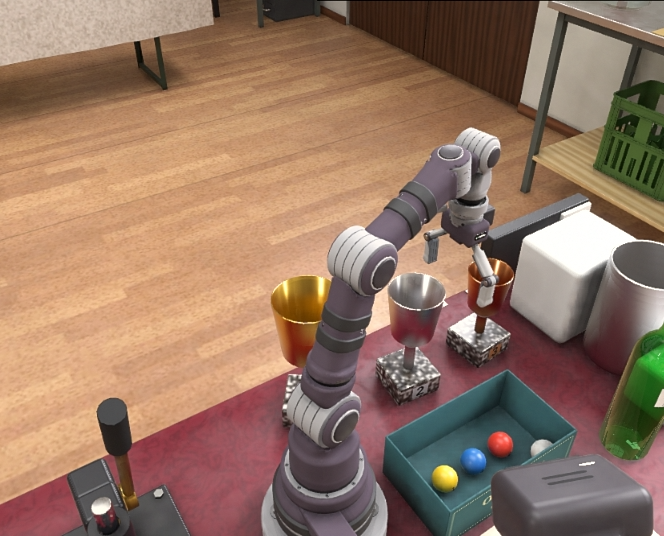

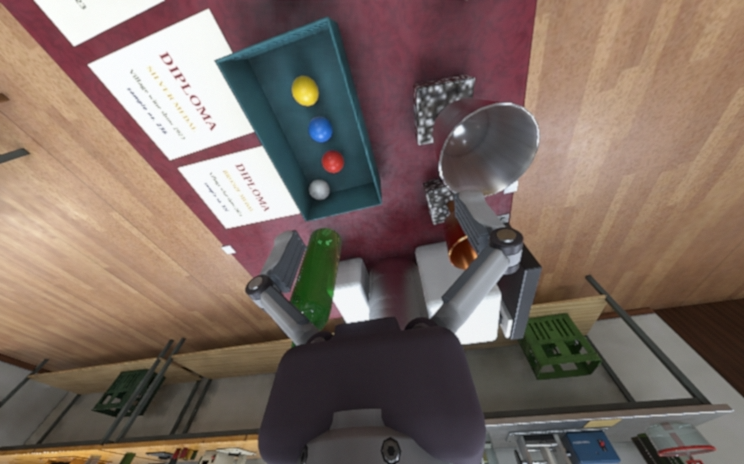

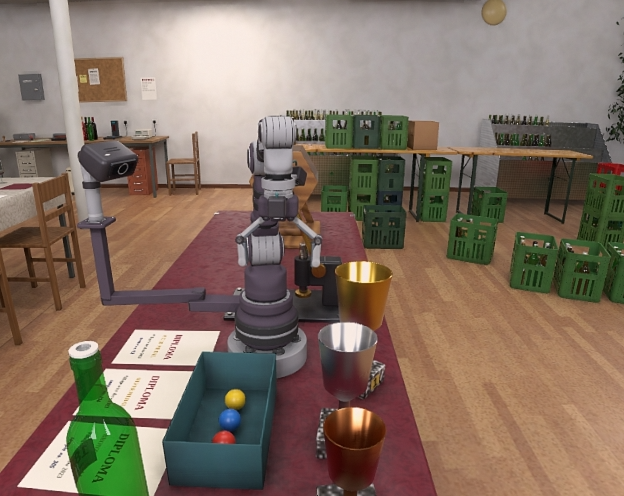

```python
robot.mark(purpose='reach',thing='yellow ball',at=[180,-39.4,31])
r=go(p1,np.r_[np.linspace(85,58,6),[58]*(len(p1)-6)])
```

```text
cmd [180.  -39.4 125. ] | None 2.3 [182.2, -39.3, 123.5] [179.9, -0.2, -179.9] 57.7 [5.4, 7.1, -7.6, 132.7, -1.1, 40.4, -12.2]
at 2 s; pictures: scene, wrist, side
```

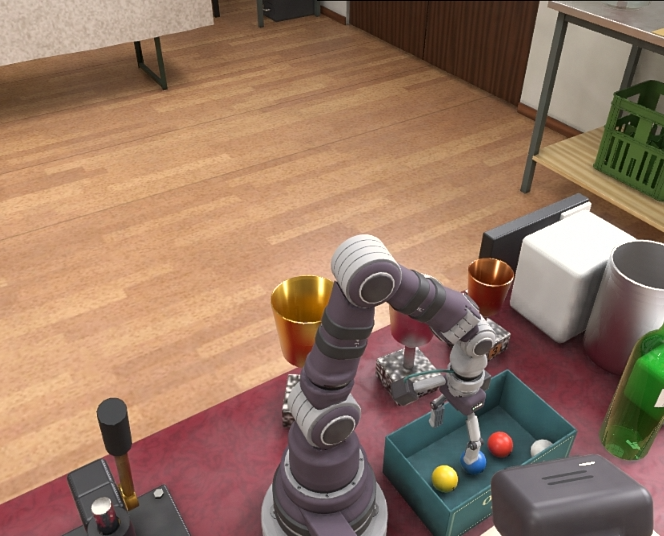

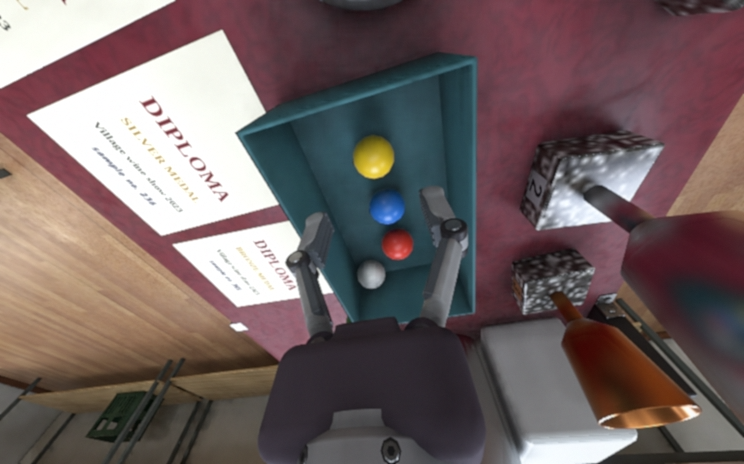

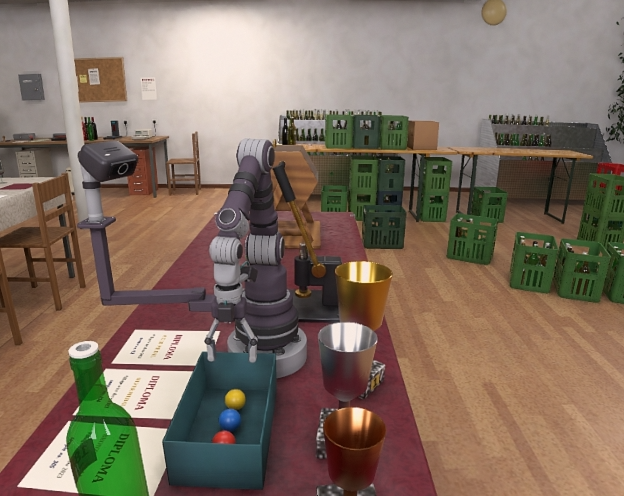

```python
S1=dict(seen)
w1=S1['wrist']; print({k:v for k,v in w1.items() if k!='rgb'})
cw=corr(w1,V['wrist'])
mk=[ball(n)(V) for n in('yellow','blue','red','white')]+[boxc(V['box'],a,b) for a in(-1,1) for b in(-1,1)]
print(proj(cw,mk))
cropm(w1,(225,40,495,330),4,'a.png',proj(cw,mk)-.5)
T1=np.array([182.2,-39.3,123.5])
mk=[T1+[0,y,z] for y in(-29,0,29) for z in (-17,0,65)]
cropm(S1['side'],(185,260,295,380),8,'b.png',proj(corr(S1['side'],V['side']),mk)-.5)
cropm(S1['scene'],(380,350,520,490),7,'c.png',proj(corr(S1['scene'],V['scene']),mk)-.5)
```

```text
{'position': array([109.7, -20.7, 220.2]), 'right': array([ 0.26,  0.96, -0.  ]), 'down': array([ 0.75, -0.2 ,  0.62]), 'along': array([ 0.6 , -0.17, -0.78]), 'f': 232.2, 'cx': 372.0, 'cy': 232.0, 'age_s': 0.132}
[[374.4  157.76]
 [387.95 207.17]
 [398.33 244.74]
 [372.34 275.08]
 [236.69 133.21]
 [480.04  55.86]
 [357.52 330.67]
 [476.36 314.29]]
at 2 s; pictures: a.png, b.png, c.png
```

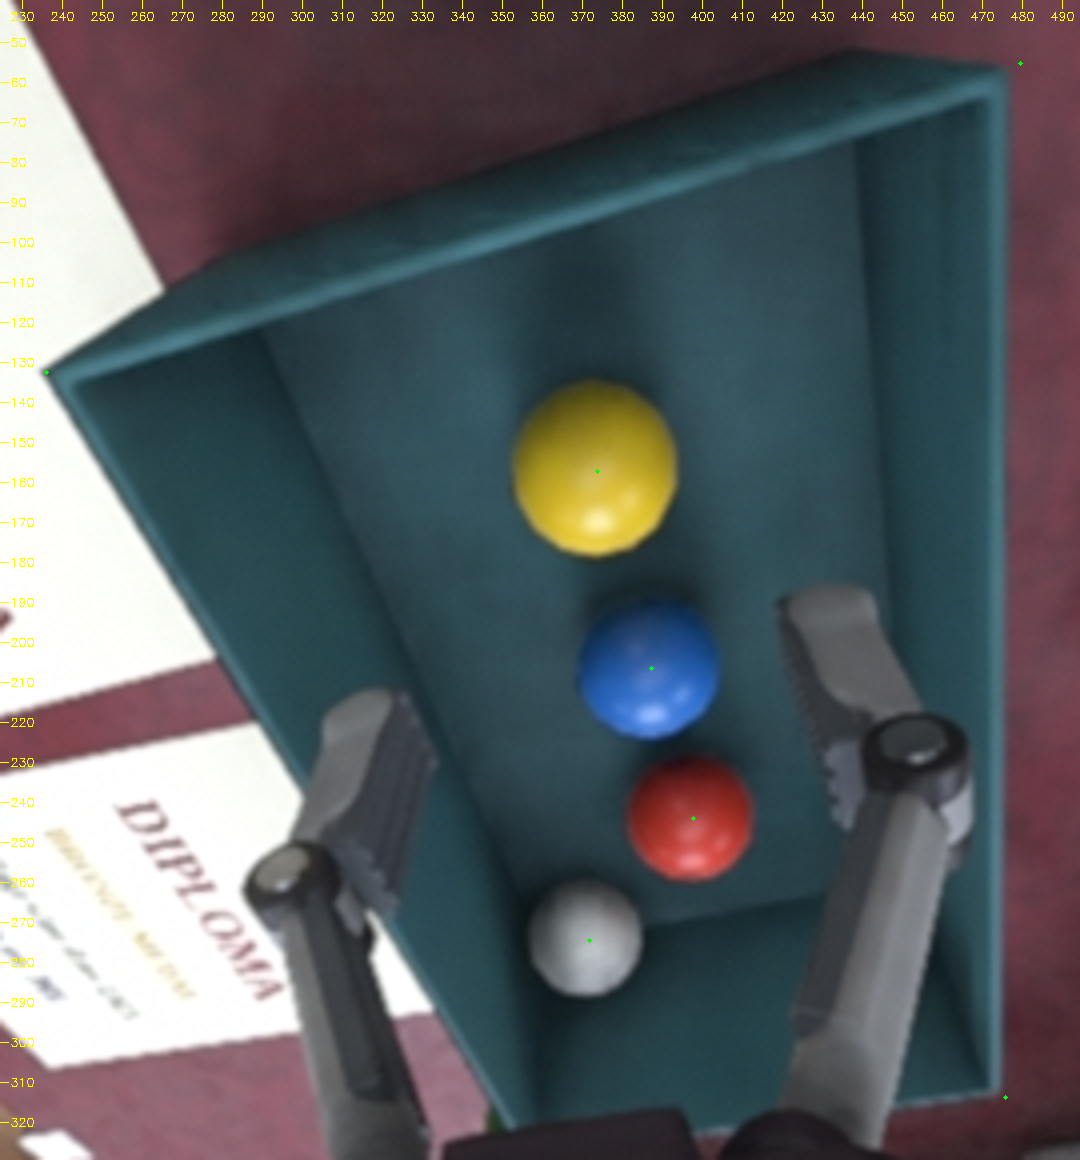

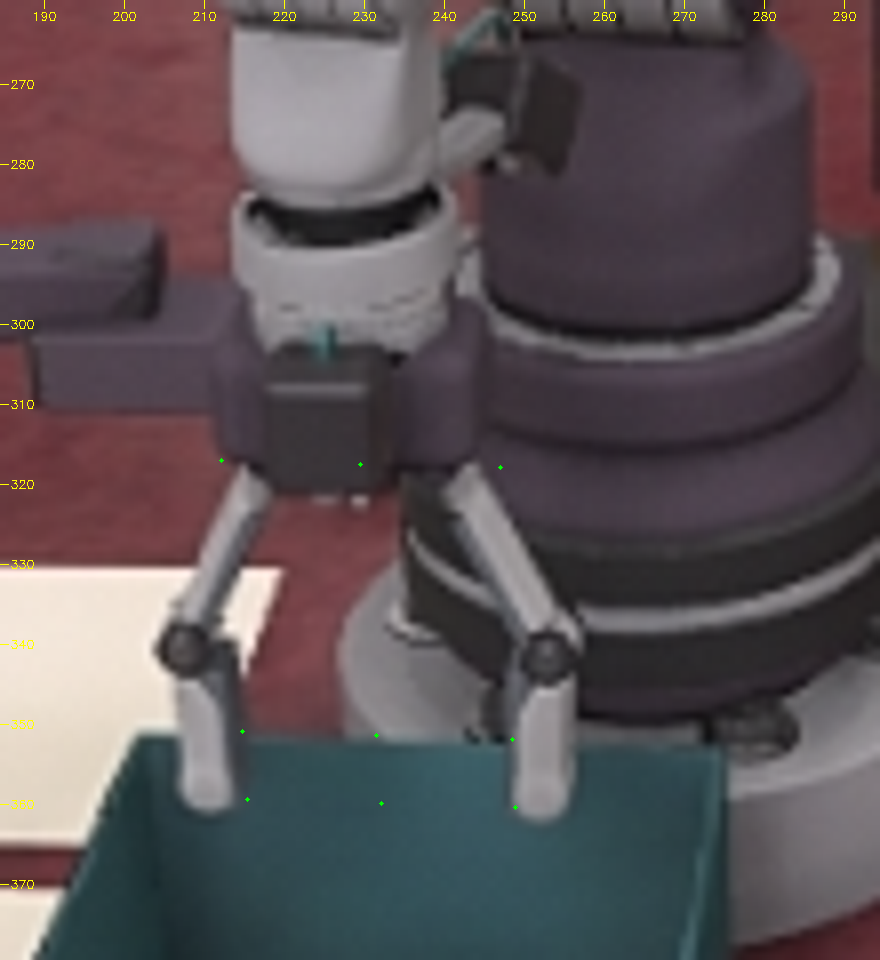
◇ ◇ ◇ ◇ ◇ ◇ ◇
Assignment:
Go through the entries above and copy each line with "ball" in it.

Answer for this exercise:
robot.mark(purpose='reach',thing='yellow ball',at=[180,-39.4,31])
mk=[ball(n)(V) for n in('yellow','blue','red','white')]+[boxc(V['box'],a,b) for a in(-1,1) for b in(-1,1)]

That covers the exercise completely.